X

Biricik dünyanızda kim yaşıyor?

İş veya sosyal yaşamınızda sizden farklı davranan kişilere anlam veremediğiniz oluyor mu? Veya bunu mantıklı bir nedene dayandıramadığınız? Nasıl olur da böyle düşünebilir veya bu duruma nasıl böyle tepki verebilir dediğiniz? Hatta en yakın arkadaşınızı tanımadığınızı düşündüğünüz zamanlar olmuyor mu?

İnsanların böyle beklenmedik, size göre farklı veya garip gelen davranışlarının da tabi ki bir nedeni var! Şimdi gelelim işin temeline, temsil sistemlerinden bahsettiğim yazımda da NLP’den kısaca bahsetmiştim; NLP yani Neuro Linguistic Programming “Sinirsel Dil Programlama Yöntemi” yaşamımızda üzerinde düşünmeden, otomatik olarak gerçekleştirmiş olduğumuz algılama, düşünme ve davranış süreçlerini, bilinçli hale getirme ve geliştirmede etkin olarak kullanılan bir yöntem olarak tanımlanıyor.

NLP’nin 1970’li yılların başında henüz bir öğrenci olan Richard Bandler ile dil bilim profesörü John Grinder’in çalışmaları ile ortaya çıktığı, birçok bilim adamının çalışmaları referans alınarak bu yöntemin temellerinin oluşturulduğu biliniyor. NLP’nin altyapısını, insanların çevrelerini nasıl algılayıp ne şekilde tepki gösterdikleri, nasıl iletişim kurdukları ve davranış kalıpları üzerinde yapılan araştırmalar oluşturuyor.

Bandler ve Grinder bu çalışmaların sonucunda NLP ile ilgili 15 ön kabul çıkartmıştır. Bu kabullerden birine göre “herkes kendi biricik dünya modelinde yaşar”. Peki ne demek bu? Hepimizin davranışlarını ve düşüncelerini etkileyen, geçmişten gelen, yaşadıklarımızdan etkilenen veya bir şekilde toplumdan edindiğimiz belirli kalıplarımız vardır. Ve biz bu kalıplara göre algılarız, gördüklerimizi genelleriz, bu kalıplara uymayanları farklılaştırırız, hatta bazen kendimizi bile beğenmeyiz vesaire.

Dünyanın önde gelen NLP eğitmenleri, insanlarla iyi iletişim kurmak için kendimizin ve diğerlerinin meta programlarını anlamamız gerektiğini söylüyor. Bilgiyi işleme tarzımızın anahtarı olarak adlandırılan meta programlar; davranışlarımızı yöneten, içsel temsillerimizi düzenleyen, bir nevi algı filtresi olarak tanımlanıyor.

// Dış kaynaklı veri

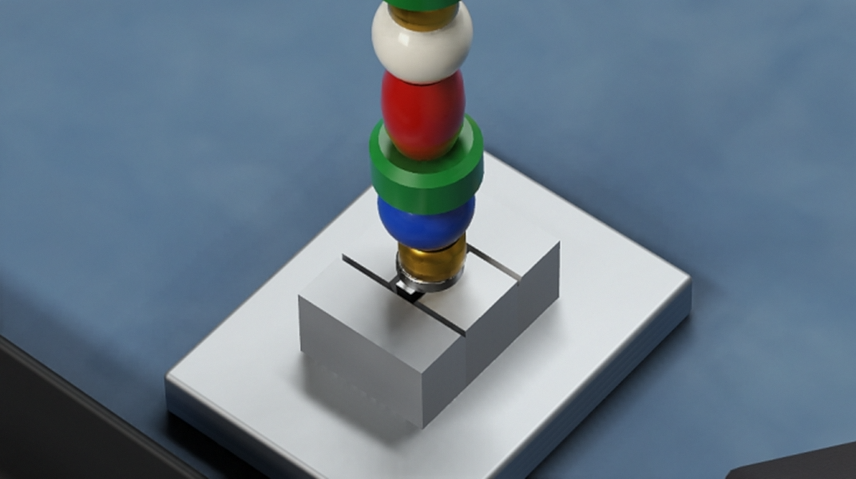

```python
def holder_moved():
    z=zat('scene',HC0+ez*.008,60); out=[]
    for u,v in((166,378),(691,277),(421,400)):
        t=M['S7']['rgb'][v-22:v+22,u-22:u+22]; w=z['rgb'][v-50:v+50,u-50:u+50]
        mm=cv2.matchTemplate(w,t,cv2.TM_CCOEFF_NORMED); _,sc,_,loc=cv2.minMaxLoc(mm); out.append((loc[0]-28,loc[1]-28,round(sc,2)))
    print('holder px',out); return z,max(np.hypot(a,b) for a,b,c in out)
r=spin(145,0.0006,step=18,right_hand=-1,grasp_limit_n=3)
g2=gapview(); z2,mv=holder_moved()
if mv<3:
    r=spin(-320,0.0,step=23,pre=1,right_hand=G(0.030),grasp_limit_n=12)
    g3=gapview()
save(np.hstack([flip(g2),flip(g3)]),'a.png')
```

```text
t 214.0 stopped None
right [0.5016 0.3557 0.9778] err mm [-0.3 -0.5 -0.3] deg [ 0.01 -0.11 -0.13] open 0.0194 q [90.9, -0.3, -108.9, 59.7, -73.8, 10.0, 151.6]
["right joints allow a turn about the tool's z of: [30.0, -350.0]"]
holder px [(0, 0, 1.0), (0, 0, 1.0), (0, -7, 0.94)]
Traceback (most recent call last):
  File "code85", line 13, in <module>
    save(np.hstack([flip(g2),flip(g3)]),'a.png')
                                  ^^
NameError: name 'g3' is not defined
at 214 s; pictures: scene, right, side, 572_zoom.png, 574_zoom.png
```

Bu anlatacaklarım sayesinde öncelikle kendi psikolojik eğilimlerinizi daha iyi anlayabilirsiniz. Aynı zamanda diğer insanların da eğilimlerini anlayarak, hem daha toleranslı olabilir hem de onları motive eden şeyleri bilerek kararlarına, seçimlerine, aksiyonlarına etki edebilirsiniz.

Sıklıkla karşılaştığınızı düşündüğüm en önemli 5 meta programdan bahsetmek istiyorum, çevrenizdeki kişilerin hangi gruplara dâhil olduğunu konuşmalarından bile çıkarabilirsiniz;

Yansıtan/Aktif:

Yansıtan gruptakiler içe kapanık yapıdadır. Bir işe başlamadan, karar almadan önce mutlaka enine boyuna düşünürler, hemen aksiyon almazlar. Aktif insanlar dışa dönüktür, her konuda ilk önce harekete geçmek isterler. ‘Bir başlayalım gerisine sonra bakarız’ şeklinde bir düşünce yapıları vardır.

Yaklaşan/Uzaklaşan:

Bir kişinin enerjisinin merkezinde hedef ve başarı varsa yaklaşan, uğraşılacak problemler varsa uzaklaşandır. Yaklaşan gruptaki insanlar yaşamdan ne istediğini, önceliklerini yönetmeyi bilirler. Uzaklaşan gruptakilerse neyi istemediklerine odaklıdırlar. Aslında onlar da hedef koyabilirler ama aksiyonlarını önceliklendirmede ve kriz durumlarını çözmekte zorlanırlar. Kaçınmaları gereken sorunlara odaklanırlar.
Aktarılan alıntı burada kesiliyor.